In the end, the vaunted open marriage is revealed as a lie, as it turns out that Stephanie's husband murdered the victim out of jealousy.  When she hears this, Stephanie embraces him -- turns out that deep down she wanted homicidal devotion after all.  I suspect the idea was to make her appear normal underneath the deviant facade, but it turns out that normalcy involves an equation of violence with love and a myopic if not sociopathic focus on personal relationship issues over another human life.  Stephanie's claims to an alternate and positive sexuality are rebutted and made the focus for her own humiliation.
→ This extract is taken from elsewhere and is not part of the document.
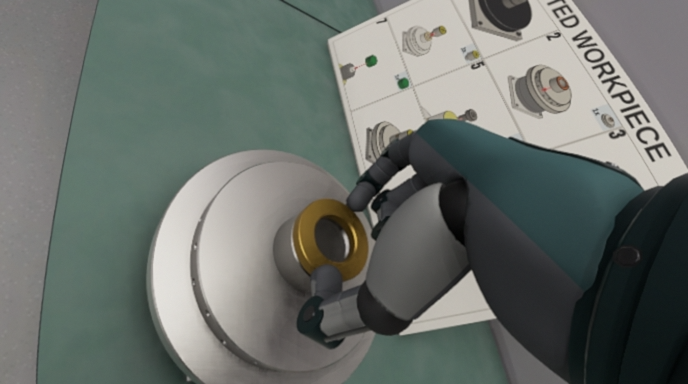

Most episodes of The Good Wife end with a pyrhhic victory, and this applies doubly so here.  On the strictly literal level, the firm defends their client but only by implicating her husband.  On the more thematic level, the principle of monogamy is restored and the dangerous deviant sexuality is revealed as a form of denial -- but a new deviancy based on violence is created.  Stephanie's ideas would also seem to have some kind of traction despite the episode's conclusion, as they foreshadow the affair between Alicia and Will which begins in the next episode.

I don't really have the time this week to get into the more serialized bits of storytelling, but it's worth considering Kalinda's own recently-revealed deviancy, both in terms of her one-night stand with Peter and her bisexuality.  (The Good Wife makes a show of LGBT-tolerance, fitting with its generally moderate liberal ideology, but I think it's telling that Kalinda's cheating came out around the same time as her sexuality.)  In this episode the drama with Alicia is almost enough to send her to a new job with her occasional lesbian lover, a FBI agent investigating white-collar crimes, before she learns it would involve working with Peter.  In the end, this is a choice between two deviancies, and she chooses the workplace where she's known as an adulterer over the one where she's known as a lesbian.  It's a bit more complicated than that, but sometimes the broad strokes of a story are more telling than the disclamatory details.
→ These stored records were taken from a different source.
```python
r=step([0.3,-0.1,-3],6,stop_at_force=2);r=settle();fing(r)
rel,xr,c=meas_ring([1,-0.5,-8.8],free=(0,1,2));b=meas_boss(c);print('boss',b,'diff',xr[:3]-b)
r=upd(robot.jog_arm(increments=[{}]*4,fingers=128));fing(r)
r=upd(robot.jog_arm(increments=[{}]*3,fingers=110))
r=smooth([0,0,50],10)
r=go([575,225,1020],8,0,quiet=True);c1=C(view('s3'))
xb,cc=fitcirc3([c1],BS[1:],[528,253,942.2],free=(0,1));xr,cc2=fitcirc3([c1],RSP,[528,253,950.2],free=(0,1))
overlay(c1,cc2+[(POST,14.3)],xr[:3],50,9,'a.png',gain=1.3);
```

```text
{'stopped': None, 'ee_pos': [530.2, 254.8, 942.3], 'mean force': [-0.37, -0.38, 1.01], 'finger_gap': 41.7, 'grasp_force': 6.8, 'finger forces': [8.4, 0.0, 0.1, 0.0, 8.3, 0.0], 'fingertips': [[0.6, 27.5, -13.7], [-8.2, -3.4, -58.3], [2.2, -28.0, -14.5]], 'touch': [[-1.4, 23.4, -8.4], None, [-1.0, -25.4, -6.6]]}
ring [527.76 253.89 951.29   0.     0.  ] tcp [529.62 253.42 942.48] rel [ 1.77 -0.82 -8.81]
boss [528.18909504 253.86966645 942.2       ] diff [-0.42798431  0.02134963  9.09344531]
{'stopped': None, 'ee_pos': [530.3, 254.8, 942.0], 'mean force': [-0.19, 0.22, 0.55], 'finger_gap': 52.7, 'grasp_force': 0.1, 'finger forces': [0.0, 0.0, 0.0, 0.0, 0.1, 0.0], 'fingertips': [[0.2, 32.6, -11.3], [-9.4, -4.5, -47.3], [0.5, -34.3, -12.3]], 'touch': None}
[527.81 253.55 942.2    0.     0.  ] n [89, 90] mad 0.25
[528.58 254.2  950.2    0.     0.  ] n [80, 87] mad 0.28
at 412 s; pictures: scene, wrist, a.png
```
But that choice can also be read as Kalinda choosing the female Florrick over the male.  The friendship between Alicia and Kalinda has been much more developed and more believable than whatever is between Kalinda and Peter.  I don't really read anything sexual in there (although if you want to, slash away) but as Eve Sedgewick has argued, homosociality can be every bit as subversive as homosexuality.  In the end, the more you fight it, the more deviance creeps in.

Next week: "We're unable to tell if it's a machine or a life form."
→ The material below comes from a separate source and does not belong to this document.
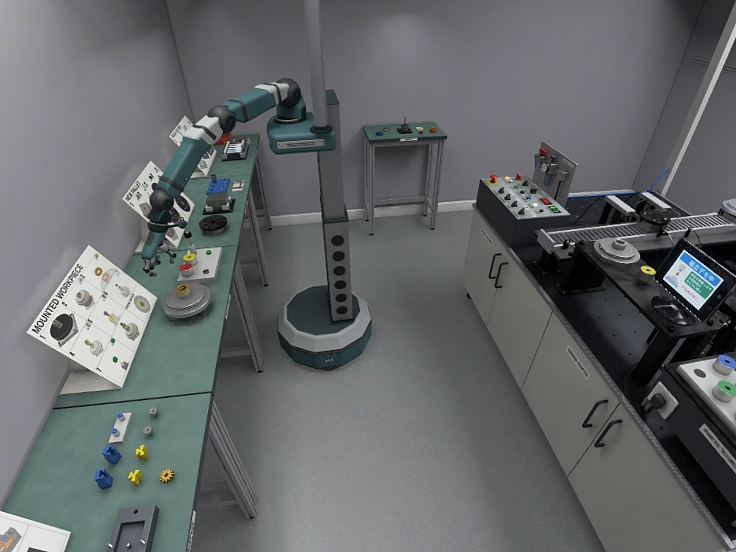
[1]"Deviancy" is an extremely loaded term, but I need a shorthand here for the constellation of kinks, fetishes, lifestyles and subcultures that makes up everything outside the narrowly proscribed horizons of "vanilla" sexuality.

[2] This isn't deviant sexuality in any way, shape or form, but I can still count on one hand the number of times I've seen it even suggested in television.

[3]I'm reminded of the story in one of the Phoenix Wright games where the titular character has to defend his client against a burglary charge and remarks on how weird it is that it's not a murder trial like every other case he's done.  Sure enough, the client is promptly charged with murder, which turns out to be the "real" trial.